“Non la sento bene per niente, ma da quale antro comunica? Sta parlando dall’oltretomba? Confessi, sono già morto e non me lo dice per delicatezza?”. Per rimanere in tema e ovviare alla sinistra, decennale mania di darlo per defunto un giorno sì e l’altro anche, Paolo Villaggio affronta l’argomento lavorando di fantasia. Al momento della dipartita, già più volte messo in scena, l’attore che al tramonto di dicembre compirà 84 anni pensa spesso. “Vorrei scegliere io il quando e il come, ma vedo che non ci si può adeguatamente difendere dai maleducati da tastiera e Internet rimane un postaccio. Quindi mi metto l’anima in pace e mi godo il mio funerale”.

Lo immagina già?
Purtroppo sono morto nel modo più stupido. Camminavo per strada e un vaso mi ha colpito in pieno. E il dato tragico è che neanche una settimana fa avevo evitato lo stesso vaso per puro miracolo. Quindi mi ero premunito. Elmetto tedesco d’ordinanza e petto in fuori. Purtroppo neanche i tedeschi sono più quelli di una volta e l’elmetto si è rotto nell’istante meno appropriato.

Che disdetta.
Doppia. Morire così, senza fortuna, santi in paradiso e con qualcosa di orribilmente tedesco sulla testa. Io sono antinazista, sa? A certi particolari tengo. Avrei desiderato almeno un funerale come si deve e invece, niente.

Non l’hanno celebrata a dovere ?
Mi avevano promesso il Campidoglio. Avrei voluto gli stessi onori di Gassman e Sordi. Non me l’hanno concesso. Allora ho ripiegato sulla Chiesa degli Artisti. Quella di Roma, in Piazza del Popolo. Ma anche lì, passaggio a livello abbassato.

Neanche la Chiesa degli artisti?
Era occupata dall’orazione funebre dedicata a un funambolo turco di religione musulmana. Per entrare in chiesa si è finto cristiano in punto di morte e mi è passato avanti in men che non si dica.

Quindi dove si è svolto il funerale?
In una chiesetta di retroguardia, in periferia.
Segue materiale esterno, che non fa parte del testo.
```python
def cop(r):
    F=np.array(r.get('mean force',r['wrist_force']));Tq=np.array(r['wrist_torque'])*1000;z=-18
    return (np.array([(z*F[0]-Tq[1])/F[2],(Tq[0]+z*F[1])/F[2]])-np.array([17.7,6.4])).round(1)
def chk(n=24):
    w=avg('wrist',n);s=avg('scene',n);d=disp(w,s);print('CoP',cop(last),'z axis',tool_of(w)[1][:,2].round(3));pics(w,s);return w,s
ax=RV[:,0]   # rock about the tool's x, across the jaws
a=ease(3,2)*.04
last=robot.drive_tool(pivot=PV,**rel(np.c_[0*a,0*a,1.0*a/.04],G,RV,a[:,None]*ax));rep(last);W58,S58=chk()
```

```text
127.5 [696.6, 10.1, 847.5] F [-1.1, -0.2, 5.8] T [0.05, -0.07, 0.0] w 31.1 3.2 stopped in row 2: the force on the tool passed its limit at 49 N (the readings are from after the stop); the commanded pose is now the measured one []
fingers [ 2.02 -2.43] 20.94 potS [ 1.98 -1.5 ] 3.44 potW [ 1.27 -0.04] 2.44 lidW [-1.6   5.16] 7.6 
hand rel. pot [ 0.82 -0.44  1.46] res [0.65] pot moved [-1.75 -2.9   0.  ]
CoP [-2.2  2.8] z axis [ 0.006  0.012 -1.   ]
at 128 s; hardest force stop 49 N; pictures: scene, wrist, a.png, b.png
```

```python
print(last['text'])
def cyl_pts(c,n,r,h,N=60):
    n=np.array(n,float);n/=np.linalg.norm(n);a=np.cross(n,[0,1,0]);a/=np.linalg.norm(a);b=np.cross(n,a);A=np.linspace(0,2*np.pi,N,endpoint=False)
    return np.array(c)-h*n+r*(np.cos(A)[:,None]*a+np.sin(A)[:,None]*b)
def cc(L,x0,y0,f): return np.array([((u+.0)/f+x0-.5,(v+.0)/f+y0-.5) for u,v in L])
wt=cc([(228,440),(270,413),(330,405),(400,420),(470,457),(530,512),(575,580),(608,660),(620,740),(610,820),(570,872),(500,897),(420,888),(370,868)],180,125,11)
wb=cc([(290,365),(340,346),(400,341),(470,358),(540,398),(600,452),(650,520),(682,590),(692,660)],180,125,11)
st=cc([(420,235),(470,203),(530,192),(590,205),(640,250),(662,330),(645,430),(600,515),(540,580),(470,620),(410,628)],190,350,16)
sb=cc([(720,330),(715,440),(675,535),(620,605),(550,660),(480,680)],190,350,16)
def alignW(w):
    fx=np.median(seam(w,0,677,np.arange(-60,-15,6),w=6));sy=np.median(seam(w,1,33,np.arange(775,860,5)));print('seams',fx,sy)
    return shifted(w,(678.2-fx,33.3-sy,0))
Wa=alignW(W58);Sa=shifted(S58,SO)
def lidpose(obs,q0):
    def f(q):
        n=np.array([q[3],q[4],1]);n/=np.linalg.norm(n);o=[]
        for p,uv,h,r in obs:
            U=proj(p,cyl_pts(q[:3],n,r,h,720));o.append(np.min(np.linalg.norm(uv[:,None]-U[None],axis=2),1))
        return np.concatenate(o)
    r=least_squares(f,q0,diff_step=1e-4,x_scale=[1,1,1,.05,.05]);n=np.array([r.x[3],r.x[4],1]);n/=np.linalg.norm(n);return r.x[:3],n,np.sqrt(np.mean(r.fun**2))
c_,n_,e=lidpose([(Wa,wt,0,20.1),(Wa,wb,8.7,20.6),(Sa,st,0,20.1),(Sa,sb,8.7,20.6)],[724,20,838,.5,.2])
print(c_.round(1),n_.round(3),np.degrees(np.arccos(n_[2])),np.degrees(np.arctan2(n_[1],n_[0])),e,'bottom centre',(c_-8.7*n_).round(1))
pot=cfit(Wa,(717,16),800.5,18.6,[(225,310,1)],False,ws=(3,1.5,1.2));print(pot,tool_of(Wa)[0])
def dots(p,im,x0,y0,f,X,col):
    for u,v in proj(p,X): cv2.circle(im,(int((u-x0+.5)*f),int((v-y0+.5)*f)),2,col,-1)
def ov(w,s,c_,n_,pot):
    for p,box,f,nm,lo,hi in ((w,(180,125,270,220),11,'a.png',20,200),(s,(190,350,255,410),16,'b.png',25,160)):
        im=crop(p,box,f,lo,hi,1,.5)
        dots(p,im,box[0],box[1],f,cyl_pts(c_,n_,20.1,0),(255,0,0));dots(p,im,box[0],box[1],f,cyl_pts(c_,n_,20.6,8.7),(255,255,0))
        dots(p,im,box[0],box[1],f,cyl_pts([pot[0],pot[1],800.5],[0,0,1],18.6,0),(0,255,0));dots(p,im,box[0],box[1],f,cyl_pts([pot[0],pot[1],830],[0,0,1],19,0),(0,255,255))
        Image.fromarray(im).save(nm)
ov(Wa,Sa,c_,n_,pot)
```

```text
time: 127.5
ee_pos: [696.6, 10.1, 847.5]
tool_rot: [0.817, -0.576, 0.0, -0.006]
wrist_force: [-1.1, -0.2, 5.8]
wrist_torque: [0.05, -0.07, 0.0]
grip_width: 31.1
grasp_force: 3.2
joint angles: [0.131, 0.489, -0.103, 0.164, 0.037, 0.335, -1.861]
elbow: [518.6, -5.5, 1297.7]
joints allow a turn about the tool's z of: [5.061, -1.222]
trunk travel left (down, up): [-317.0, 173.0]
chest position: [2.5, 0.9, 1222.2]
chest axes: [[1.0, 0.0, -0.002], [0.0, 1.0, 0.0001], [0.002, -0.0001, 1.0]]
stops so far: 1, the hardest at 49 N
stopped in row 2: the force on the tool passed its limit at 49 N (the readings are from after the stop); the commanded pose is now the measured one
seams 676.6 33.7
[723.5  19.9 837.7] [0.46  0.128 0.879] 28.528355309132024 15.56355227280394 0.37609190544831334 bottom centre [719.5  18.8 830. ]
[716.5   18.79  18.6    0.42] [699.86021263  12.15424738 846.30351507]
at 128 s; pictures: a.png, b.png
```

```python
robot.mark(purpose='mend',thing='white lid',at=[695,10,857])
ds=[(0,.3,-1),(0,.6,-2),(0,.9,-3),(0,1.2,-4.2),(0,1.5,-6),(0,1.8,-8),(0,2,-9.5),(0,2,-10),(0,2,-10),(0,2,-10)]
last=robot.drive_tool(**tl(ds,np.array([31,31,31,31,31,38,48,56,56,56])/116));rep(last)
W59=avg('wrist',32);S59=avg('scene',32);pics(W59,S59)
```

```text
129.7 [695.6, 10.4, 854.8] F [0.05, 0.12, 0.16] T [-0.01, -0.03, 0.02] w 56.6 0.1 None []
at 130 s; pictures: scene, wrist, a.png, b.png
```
Ma non c’era nessuno. Tutti a vedere la partita dell’Italia. Gliel’ho detto. Non sono stato fortunato. Mi hanno bidonato anche quelli che mi avevano assicurato la loro presenza. Non mento. Avevo la lista depositata dal notaio. Poi chi per il traffico, chi per la partita, chi per la moglie e chi per l’amante, si son dati tutti alla fuga. Una delusione. Un dolore. E una vergogna, anche. Ma io ho visto tutto e quando ci incontreremo nuovamente saprò a chi rinfacciare l’assenza.

Ci dica a che indirizzo rispondono gli ingrati. La storia sarà testimone.
A quello di Benigni, Rutelli e Veltroni. Me l’avevano promesso, Rutelli e Benigni hanno usato una scusa plausibile, Veltroni è proprio scomparso. Forse Walter se l’è presa perché non ho visto il suo film su Berlinguer. Ha saputo? Non parla d’altro. Però il pallone è il pallone e l’Italia è l’Italia. Quasi quasi li perdono. Ai miei tempi per sapere il risultato spaccavo i vetri e mi infilavo in casa degli sconosciuti: “Scusi, chi ha fatto palo?”.

Ricordiamo bene.
Peccato non poter assistere ai Mondiali fino in fondo e peccato, mi creda, non aver avuto un funerale all’altezza. Senza false modestie, me lo meritavo. Per noi ultraottantenni l’atmosfera funeraria è meglio del Gerovital. Ai funerali ci abbracciamo, ci guardiamo, lasciamo andare via gli amici cari e in silenzio, senza dar troppo nell’occhio, ci chiediamo con rito apotropaico a chi toccherà la volta successiva.

Volevano proprio toccasse a lei.
È ancora presto, ma prima o poi accadrà. Solo non capisco tutta questa fretta. Non son mica tanto umani, questi umani, a guardarli da vicino.